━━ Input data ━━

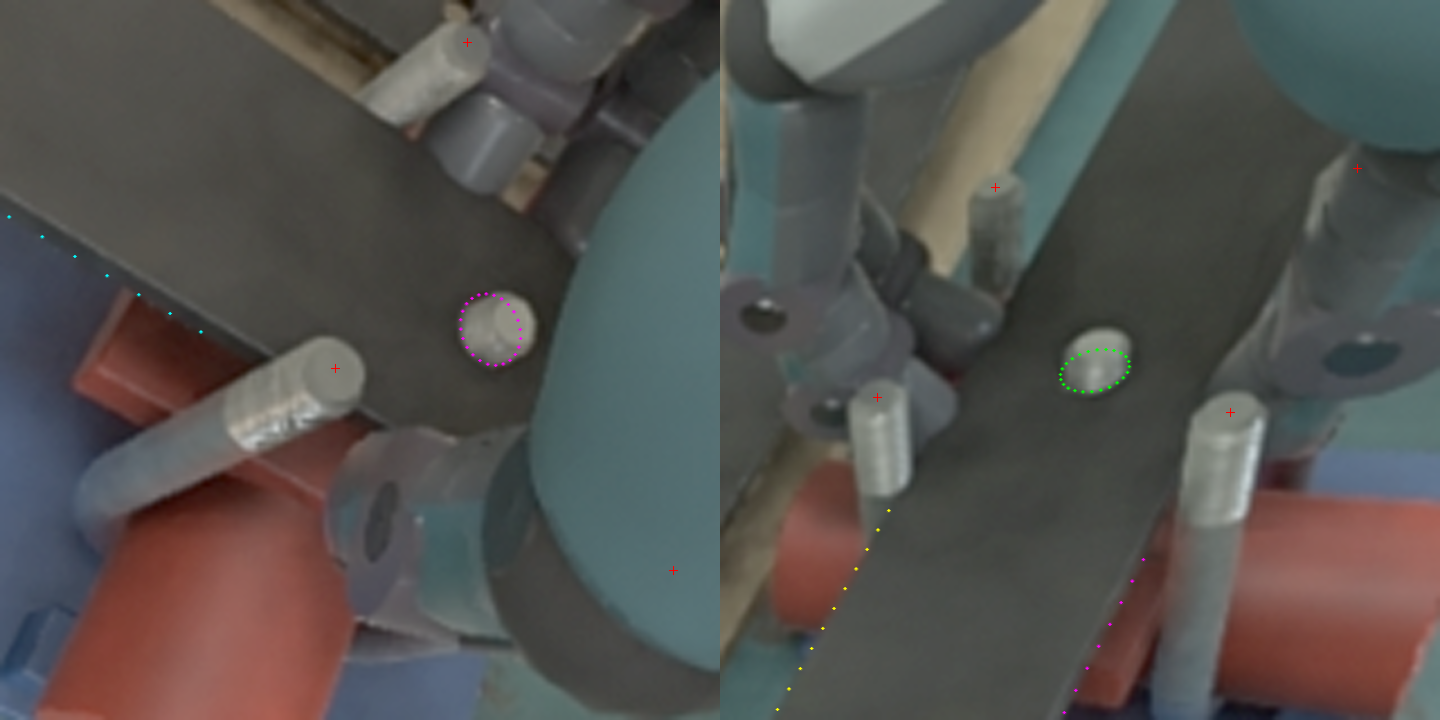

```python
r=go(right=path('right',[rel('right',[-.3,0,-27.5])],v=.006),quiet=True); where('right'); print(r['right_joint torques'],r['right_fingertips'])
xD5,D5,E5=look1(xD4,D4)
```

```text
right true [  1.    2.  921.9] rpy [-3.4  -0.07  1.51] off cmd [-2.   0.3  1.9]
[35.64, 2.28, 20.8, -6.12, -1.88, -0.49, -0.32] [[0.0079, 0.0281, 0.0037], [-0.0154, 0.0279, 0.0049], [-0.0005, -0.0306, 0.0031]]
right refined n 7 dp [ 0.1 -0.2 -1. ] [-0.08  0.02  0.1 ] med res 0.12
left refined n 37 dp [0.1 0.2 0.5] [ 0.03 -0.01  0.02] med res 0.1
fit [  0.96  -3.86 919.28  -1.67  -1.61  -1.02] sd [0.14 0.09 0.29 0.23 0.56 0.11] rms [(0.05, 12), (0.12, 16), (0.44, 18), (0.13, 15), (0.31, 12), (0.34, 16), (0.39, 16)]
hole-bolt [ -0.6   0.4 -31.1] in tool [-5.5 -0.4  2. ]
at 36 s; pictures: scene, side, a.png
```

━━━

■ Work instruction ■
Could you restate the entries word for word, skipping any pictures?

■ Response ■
```python
r=go(right=path('right',[rel('right',[-.3,0,-27.5])],v=.006),quiet=True); where('right'); print(r['right_joint torques'],r['right_fingertips'])
xD5,D5,E5=look1(xD4,D4)
```

```text
right true [  1.    2.  921.9] rpy [-3.4  -0.07  1.51] off cmd [-2.   0.3  1.9]
[35.64, 2.28, 20.8, -6.12, -1.88, -0.49, -0.32] [[0.0079, 0.0281, 0.0037], [-0.0154, 0.0279, 0.0049], [-0.0005, -0.0306, 0.0031]]
right refined n 7 dp [ 0.1 -0.2 -1. ] [-0.08  0.02  0.1 ] med res 0.12
left refined n 37 dp [0.1 0.2 0.5] [ 0.03 -0.01  0.02] med res 0.1
fit [  0.96  -3.86 919.28  -1.67  -1.61  -1.02] sd [0.14 0.09 0.29 0.23 0.56 0.11] rms [(0.05, 12), (0.12, 16), (0.44, 18), (0.13, 15), (0.31, 12), (0.34, 16), (0.39, 16)]
hole-bolt [ -0.6   0.4 -31.1] in tool [-5.5 -0.4  2. ]
at 36 s; pictures: scene, side, a.png
```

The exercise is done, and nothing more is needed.